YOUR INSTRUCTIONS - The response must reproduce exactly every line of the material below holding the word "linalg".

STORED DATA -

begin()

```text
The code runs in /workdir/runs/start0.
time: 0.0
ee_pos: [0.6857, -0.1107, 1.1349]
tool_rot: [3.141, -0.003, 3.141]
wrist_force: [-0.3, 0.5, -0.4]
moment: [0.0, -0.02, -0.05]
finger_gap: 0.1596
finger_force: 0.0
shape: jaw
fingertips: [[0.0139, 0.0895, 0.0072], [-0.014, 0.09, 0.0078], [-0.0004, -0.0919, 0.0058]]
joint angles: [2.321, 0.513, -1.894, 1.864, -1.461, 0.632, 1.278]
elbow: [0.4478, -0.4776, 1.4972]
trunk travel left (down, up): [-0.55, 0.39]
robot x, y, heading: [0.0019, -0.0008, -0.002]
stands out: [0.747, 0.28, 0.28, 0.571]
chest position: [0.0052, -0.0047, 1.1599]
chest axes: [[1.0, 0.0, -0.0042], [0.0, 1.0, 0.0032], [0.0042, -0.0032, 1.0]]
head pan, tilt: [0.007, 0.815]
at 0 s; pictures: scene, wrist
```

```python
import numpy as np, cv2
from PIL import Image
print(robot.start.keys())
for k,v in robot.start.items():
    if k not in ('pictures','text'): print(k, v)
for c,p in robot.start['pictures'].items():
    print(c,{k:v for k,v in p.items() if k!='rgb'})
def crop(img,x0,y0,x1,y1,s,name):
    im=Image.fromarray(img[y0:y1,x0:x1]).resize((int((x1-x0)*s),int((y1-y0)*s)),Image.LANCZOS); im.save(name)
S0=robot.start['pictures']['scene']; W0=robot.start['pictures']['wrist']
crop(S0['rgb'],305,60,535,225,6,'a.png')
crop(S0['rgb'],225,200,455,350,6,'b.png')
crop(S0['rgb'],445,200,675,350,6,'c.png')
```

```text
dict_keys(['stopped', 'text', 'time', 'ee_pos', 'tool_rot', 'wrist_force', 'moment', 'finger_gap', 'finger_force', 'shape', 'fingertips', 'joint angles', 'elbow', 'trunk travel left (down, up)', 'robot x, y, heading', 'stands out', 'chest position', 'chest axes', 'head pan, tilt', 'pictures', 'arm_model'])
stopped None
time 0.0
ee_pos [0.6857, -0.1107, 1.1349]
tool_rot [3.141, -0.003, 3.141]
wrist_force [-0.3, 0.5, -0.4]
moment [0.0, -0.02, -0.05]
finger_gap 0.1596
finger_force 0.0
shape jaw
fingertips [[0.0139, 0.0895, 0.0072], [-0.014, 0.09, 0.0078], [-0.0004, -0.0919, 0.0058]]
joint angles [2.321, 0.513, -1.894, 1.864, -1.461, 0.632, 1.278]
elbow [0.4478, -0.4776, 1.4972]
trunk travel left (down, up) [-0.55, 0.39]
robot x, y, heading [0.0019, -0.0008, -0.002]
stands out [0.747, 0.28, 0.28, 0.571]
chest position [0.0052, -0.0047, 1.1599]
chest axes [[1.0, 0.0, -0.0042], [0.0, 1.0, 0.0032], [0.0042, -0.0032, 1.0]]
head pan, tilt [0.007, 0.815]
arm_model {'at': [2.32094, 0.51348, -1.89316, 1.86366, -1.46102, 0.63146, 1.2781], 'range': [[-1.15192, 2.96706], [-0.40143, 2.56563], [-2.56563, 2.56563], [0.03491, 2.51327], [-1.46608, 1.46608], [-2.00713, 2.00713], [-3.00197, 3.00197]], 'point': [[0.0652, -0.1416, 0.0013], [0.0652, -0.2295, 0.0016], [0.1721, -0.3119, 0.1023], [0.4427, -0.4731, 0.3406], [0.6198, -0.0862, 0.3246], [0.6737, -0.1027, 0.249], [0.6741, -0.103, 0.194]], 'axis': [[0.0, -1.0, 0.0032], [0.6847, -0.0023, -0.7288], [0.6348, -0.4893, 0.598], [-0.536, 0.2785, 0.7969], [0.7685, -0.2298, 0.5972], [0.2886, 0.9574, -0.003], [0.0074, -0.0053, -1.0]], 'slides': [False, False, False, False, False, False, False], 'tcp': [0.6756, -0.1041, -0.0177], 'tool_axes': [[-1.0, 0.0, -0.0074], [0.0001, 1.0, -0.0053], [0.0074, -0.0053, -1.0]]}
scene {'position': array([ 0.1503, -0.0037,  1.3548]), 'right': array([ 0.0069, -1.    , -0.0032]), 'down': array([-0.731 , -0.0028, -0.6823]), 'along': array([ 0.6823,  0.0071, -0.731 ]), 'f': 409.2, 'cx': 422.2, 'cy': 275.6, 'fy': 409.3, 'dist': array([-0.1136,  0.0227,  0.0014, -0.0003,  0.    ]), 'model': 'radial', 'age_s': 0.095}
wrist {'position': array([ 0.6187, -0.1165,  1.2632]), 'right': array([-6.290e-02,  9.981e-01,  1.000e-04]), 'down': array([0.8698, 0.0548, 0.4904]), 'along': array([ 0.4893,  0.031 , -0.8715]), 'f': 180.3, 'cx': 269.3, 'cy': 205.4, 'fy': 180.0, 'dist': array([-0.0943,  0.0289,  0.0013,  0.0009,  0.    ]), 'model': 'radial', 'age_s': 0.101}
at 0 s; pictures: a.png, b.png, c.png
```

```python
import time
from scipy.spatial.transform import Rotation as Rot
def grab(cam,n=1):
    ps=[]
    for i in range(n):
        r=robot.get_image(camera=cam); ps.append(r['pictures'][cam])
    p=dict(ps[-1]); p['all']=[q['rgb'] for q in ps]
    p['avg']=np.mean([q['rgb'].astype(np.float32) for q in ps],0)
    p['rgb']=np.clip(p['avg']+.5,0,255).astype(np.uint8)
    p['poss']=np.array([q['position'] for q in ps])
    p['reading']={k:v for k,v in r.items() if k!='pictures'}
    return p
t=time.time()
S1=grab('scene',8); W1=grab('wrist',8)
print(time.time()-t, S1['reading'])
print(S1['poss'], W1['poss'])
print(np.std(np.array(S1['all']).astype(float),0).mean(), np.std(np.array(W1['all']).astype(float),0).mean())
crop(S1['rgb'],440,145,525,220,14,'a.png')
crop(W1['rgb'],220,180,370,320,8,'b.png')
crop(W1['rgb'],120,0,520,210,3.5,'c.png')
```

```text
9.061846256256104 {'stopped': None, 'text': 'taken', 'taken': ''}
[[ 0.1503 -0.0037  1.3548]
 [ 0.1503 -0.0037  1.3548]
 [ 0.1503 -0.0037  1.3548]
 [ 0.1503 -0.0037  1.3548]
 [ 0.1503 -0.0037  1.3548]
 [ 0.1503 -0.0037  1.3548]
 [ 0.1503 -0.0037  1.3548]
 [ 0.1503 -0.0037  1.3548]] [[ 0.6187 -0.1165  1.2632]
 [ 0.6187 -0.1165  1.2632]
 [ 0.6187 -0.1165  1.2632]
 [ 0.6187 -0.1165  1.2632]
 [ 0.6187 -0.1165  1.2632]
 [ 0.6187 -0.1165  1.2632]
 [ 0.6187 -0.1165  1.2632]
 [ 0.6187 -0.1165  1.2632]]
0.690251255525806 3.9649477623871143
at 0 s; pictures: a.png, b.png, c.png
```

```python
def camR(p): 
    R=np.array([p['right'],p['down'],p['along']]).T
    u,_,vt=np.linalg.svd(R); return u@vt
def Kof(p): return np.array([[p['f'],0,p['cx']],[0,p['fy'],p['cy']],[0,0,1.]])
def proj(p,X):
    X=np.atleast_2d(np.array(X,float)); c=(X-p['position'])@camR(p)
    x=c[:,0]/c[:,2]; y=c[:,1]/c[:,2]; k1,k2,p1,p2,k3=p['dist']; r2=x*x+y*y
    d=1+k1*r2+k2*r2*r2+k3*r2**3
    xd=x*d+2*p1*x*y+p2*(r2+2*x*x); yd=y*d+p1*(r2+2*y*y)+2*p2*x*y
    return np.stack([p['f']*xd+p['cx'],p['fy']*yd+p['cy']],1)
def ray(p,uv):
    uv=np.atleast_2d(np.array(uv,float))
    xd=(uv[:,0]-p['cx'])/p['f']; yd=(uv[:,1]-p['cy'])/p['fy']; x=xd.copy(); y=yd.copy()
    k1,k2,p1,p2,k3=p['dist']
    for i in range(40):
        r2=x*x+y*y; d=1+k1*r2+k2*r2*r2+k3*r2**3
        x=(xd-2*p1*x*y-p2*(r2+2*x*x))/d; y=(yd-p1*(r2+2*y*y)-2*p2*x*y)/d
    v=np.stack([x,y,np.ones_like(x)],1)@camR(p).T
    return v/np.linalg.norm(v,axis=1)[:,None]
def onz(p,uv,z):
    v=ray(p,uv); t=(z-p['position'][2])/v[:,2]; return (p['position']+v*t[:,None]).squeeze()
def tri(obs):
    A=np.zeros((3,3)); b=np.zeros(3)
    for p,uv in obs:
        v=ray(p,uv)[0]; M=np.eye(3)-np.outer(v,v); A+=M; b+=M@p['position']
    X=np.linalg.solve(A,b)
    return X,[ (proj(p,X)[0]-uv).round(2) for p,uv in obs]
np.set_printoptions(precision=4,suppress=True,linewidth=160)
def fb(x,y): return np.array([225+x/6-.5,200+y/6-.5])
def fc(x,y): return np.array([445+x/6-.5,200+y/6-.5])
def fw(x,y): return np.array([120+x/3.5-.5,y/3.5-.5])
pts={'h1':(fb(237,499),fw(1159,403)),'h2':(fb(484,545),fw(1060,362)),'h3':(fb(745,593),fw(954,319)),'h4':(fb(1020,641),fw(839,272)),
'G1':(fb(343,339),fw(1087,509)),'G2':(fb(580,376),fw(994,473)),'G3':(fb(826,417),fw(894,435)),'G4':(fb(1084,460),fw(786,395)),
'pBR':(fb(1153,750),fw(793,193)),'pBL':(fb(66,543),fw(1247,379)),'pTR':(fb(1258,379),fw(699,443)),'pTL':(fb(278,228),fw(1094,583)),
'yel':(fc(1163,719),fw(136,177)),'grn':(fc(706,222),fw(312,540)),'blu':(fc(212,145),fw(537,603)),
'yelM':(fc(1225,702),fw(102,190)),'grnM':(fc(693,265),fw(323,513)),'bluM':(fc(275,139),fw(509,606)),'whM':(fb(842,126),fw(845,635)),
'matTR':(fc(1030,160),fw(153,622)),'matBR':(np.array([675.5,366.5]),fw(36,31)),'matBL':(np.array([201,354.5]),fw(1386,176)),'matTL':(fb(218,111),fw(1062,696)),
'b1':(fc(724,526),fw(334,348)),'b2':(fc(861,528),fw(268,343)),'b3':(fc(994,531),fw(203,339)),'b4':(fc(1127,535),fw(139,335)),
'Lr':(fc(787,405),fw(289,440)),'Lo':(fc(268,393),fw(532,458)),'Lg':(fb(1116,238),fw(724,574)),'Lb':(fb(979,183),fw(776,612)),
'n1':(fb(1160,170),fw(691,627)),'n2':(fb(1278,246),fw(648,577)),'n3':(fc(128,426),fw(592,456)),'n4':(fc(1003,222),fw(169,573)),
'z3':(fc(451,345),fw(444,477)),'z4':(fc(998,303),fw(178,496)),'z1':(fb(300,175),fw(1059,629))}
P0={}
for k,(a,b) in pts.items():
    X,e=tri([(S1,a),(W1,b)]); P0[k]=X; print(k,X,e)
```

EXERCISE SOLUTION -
    u,_,vt=np.linalg.svd(R); return u@vt
    return v/np.linalg.norm(v,axis=1)[:,None]
    X=np.linalg.solve(A,b)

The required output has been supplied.